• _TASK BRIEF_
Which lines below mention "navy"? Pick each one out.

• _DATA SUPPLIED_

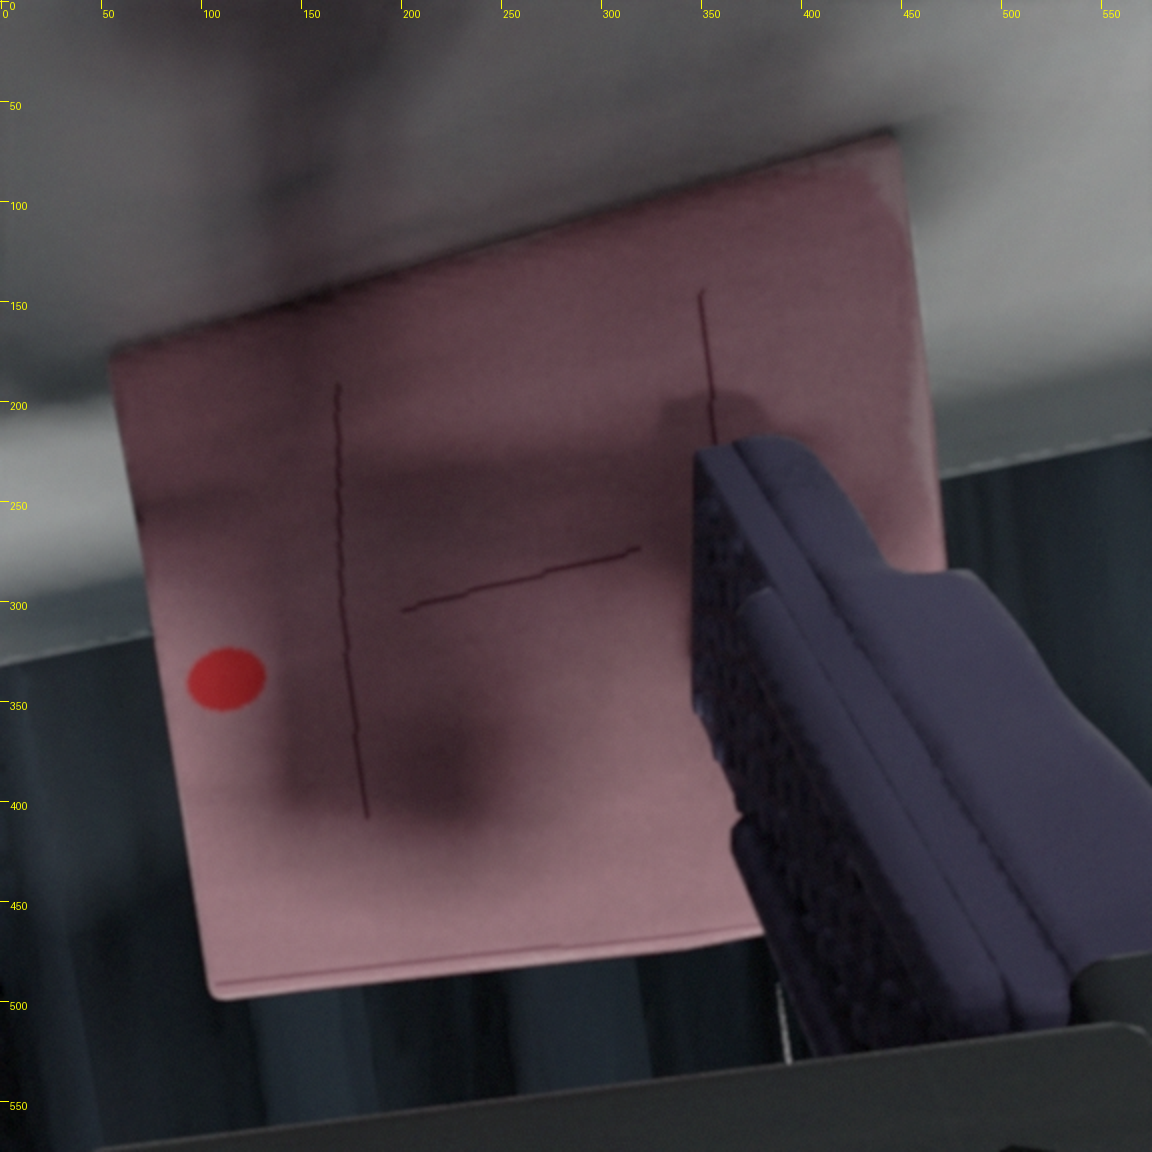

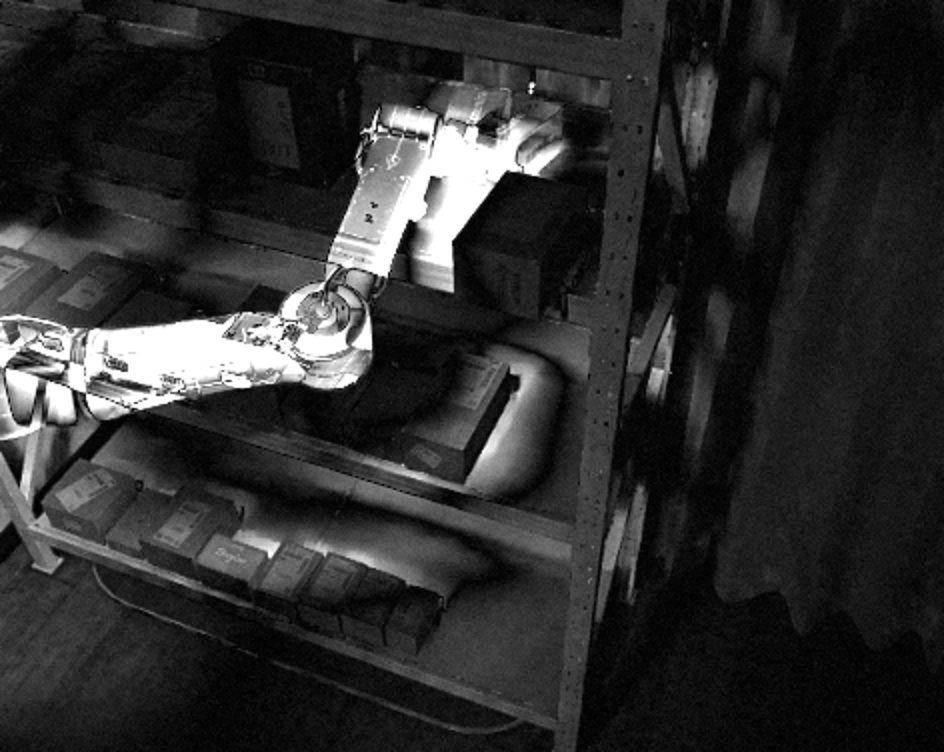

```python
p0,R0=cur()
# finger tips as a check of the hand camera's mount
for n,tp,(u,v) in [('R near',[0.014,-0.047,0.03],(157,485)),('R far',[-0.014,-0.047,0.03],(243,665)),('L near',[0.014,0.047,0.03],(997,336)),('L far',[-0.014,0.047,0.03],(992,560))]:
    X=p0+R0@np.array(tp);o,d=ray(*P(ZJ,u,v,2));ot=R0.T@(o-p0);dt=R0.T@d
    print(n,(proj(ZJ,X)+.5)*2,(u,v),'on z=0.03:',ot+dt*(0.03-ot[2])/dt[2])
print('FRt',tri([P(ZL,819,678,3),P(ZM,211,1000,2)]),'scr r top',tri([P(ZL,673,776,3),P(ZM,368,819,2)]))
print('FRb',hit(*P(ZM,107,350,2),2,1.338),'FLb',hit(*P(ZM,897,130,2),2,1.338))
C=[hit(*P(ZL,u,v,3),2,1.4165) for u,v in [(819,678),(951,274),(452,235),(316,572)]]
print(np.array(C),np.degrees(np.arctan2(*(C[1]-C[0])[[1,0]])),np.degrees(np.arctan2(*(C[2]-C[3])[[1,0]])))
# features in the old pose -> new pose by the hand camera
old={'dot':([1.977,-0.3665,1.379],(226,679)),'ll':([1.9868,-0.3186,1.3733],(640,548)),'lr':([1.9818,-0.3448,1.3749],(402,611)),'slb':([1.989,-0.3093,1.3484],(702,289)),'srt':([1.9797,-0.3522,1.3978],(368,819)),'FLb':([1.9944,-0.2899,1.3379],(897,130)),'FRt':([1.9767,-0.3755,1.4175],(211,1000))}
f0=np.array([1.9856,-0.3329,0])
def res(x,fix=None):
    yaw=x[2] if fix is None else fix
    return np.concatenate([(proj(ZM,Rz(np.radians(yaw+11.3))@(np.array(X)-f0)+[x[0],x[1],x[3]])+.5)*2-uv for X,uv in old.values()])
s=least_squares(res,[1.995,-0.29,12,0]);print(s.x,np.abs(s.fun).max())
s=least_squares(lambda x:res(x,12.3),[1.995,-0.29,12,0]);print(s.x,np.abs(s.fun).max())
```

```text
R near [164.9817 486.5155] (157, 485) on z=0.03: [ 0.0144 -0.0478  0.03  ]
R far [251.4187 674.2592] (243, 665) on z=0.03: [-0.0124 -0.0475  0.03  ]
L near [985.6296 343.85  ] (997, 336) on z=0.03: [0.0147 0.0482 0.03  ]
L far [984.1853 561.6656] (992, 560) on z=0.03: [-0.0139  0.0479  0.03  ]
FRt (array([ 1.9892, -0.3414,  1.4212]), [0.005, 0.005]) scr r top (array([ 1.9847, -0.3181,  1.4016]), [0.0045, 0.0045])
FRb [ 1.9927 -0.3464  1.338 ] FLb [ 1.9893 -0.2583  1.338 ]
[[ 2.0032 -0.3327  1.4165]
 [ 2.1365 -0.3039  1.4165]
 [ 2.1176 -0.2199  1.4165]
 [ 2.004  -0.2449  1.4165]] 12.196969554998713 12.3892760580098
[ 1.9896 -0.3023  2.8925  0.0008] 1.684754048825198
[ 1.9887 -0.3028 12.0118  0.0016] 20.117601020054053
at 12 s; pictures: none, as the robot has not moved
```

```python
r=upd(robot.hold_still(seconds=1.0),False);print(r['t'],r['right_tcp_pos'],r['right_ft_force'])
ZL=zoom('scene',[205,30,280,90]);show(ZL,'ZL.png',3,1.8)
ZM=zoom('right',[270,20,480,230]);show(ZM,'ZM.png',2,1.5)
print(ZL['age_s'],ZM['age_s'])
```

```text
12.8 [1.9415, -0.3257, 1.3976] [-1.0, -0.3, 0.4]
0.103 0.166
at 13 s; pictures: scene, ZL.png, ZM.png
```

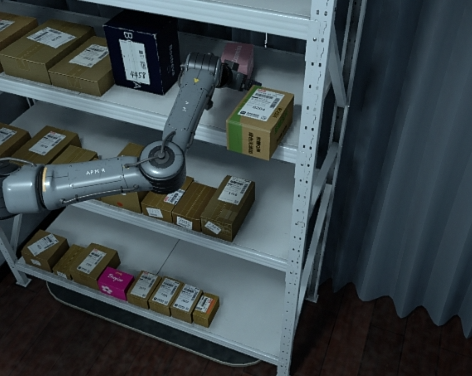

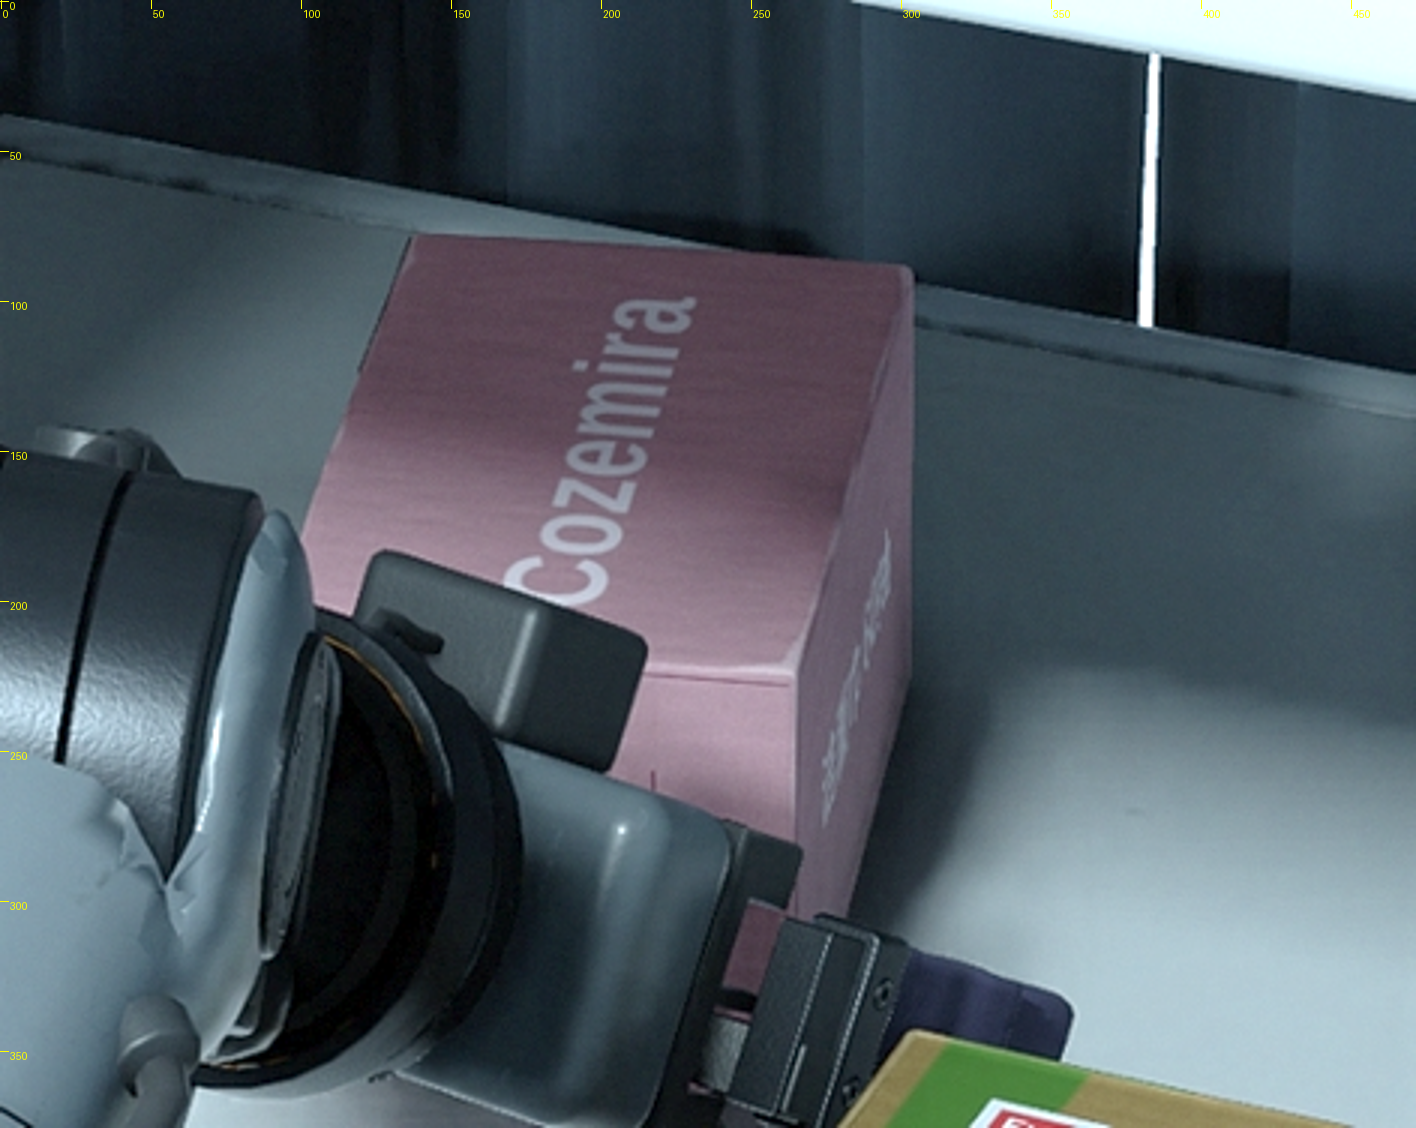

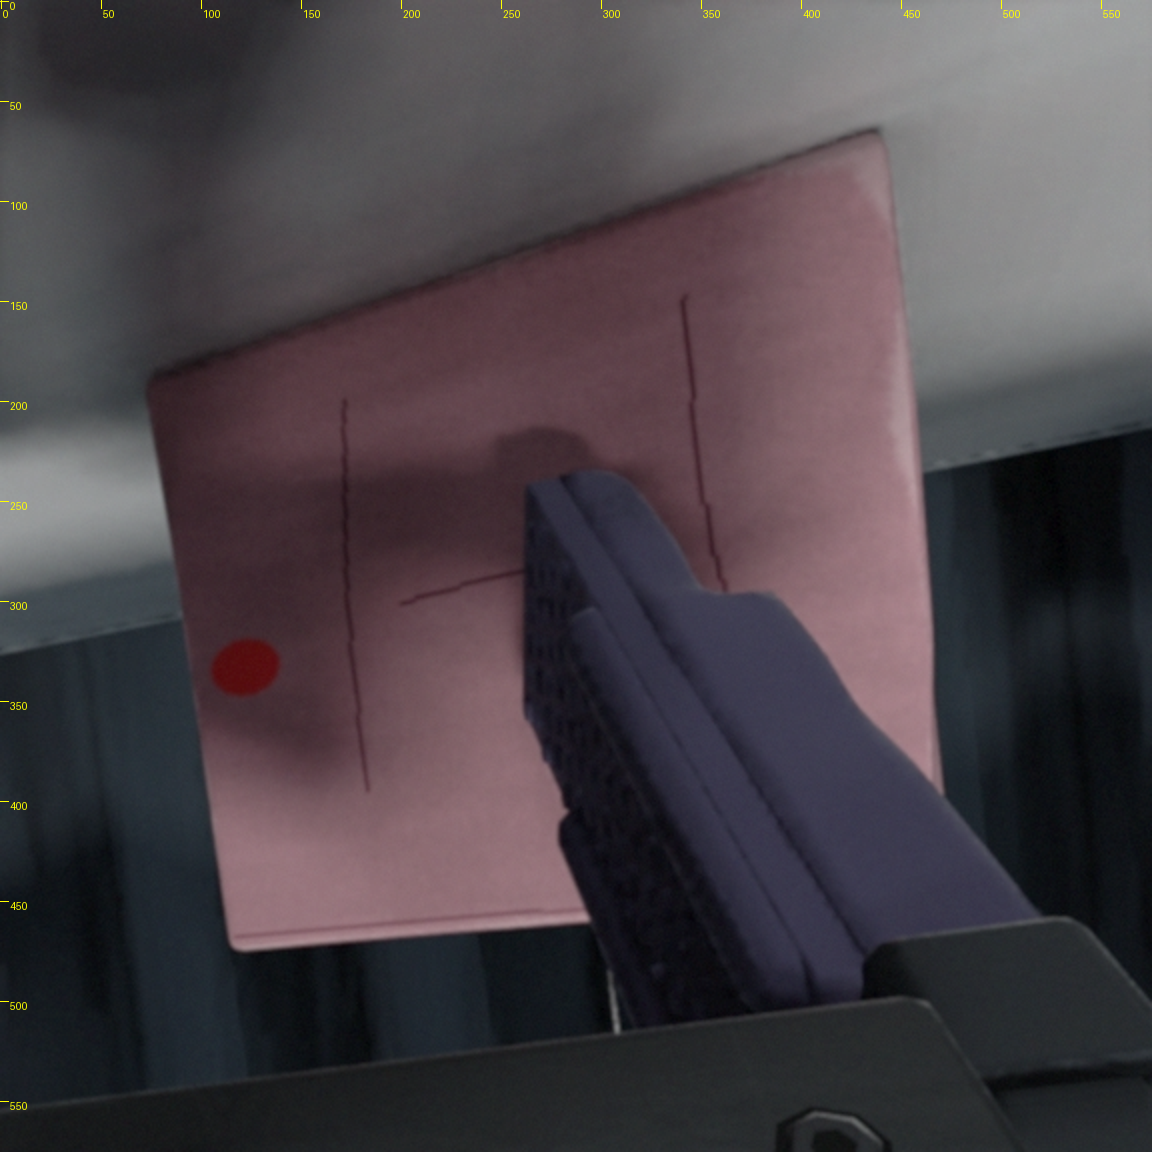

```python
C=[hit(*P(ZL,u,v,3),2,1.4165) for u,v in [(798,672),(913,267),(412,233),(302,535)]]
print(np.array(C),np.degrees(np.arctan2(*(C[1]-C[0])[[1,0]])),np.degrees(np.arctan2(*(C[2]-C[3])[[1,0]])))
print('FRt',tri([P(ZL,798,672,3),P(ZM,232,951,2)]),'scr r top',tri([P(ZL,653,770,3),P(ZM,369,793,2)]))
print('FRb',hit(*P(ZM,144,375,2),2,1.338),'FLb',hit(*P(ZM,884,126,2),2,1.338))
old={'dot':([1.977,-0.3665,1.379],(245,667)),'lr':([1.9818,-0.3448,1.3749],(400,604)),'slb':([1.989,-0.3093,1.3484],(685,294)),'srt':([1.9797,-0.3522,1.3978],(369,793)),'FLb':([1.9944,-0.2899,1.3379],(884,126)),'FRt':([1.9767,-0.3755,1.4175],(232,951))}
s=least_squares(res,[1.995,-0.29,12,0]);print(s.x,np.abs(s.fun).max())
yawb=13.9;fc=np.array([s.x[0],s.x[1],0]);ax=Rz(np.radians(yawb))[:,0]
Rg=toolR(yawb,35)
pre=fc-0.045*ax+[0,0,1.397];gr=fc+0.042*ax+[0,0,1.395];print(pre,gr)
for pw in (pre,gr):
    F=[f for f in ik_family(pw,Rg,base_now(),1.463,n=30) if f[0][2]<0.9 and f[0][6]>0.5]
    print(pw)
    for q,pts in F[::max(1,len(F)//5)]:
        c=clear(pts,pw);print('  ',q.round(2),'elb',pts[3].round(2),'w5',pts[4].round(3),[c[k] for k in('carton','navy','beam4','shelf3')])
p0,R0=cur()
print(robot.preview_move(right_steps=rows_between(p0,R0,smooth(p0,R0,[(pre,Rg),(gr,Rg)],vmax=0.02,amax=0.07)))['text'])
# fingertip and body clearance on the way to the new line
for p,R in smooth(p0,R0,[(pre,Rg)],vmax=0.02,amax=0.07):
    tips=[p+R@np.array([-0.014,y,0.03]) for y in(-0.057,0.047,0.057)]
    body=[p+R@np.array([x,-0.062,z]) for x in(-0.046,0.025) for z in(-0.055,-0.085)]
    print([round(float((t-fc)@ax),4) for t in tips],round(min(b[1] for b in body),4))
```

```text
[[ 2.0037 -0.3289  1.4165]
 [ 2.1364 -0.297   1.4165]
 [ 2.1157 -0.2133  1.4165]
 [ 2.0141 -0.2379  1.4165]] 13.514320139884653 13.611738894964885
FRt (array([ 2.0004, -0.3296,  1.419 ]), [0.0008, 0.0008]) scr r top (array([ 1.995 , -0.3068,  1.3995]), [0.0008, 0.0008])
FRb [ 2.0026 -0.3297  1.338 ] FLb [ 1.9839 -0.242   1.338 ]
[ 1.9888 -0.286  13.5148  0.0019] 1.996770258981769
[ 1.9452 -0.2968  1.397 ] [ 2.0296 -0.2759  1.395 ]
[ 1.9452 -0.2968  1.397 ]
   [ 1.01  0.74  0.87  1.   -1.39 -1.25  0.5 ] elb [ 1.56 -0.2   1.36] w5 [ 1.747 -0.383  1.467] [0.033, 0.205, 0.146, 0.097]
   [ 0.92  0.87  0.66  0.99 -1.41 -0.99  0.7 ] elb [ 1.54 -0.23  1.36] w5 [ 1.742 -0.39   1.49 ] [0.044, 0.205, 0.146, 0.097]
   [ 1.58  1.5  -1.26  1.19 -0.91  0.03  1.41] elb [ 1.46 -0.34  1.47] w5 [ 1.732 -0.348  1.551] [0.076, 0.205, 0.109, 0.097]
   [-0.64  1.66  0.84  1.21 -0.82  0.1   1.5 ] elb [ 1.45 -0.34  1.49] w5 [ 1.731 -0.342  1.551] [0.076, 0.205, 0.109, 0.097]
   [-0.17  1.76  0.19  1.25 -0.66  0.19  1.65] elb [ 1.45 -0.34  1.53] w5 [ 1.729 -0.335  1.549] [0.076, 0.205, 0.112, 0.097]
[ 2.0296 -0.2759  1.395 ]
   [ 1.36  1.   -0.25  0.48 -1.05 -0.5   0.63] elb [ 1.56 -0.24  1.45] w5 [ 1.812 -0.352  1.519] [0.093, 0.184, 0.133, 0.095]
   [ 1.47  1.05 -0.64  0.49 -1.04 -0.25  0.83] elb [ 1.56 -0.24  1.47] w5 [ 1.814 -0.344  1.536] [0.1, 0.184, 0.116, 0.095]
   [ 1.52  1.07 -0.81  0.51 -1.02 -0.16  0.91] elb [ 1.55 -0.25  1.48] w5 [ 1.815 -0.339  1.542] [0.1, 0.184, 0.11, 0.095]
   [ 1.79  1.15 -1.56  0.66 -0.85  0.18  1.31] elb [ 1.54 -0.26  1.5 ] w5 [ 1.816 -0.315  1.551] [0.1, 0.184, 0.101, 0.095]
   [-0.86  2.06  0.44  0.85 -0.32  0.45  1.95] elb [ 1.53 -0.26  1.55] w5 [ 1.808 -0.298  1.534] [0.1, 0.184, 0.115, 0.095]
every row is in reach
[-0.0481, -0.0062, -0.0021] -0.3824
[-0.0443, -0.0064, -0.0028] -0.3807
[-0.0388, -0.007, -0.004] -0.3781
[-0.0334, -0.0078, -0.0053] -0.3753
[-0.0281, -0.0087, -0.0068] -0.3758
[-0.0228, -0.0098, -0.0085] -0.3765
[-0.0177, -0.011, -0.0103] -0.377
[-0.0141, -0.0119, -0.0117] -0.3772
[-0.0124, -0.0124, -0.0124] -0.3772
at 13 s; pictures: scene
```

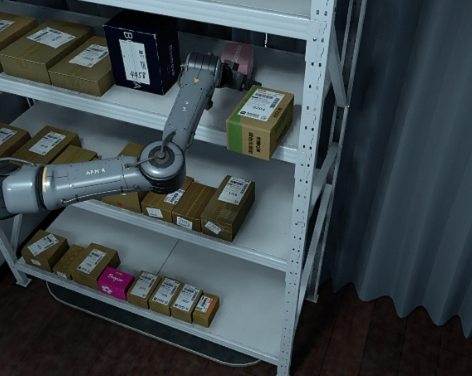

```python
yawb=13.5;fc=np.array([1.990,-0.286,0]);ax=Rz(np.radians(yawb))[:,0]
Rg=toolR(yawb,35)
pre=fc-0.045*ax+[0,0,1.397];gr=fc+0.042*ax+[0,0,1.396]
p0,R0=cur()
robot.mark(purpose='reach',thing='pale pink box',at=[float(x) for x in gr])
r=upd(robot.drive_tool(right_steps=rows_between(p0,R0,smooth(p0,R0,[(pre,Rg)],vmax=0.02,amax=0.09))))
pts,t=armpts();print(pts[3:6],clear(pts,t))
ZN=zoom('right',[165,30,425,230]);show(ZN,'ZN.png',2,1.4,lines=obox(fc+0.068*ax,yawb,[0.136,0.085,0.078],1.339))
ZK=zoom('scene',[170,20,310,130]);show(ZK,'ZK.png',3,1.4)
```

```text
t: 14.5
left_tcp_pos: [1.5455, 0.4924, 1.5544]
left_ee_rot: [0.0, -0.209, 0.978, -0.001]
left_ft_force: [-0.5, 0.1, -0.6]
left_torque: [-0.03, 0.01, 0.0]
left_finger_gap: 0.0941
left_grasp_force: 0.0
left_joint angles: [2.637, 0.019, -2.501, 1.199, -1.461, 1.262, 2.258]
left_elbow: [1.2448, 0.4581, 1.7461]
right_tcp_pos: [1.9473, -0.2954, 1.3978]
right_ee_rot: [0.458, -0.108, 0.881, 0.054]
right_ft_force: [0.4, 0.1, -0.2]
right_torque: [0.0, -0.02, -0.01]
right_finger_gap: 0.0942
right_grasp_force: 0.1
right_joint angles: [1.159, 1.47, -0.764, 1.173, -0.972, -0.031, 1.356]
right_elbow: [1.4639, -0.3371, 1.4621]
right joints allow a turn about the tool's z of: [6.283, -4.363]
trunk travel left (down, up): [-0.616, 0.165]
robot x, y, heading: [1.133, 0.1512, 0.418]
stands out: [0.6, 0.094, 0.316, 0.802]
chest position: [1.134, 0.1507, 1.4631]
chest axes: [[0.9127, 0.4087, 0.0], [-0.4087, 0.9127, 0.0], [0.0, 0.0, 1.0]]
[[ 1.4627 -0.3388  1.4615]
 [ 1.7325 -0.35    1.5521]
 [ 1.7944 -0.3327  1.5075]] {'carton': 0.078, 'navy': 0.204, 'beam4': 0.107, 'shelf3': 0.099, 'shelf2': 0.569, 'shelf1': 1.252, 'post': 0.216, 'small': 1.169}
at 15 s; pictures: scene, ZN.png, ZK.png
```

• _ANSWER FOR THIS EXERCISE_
        c=clear(pts,pw);print('  ',q.round(2),'elb',pts[3].round(2),'w5',pts[4].round(3),[c[k] for k in('carton','navy','beam4','shelf3')])
 [ 1.7944 -0.3327  1.5075]] {'carton': 0.078, 'navy': 0.204, 'beam4': 0.107, 'shelf3': 0.099, 'shelf2': 0.569, 'shelf1': 1.252, 'post': 0.216, 'small': 1.169}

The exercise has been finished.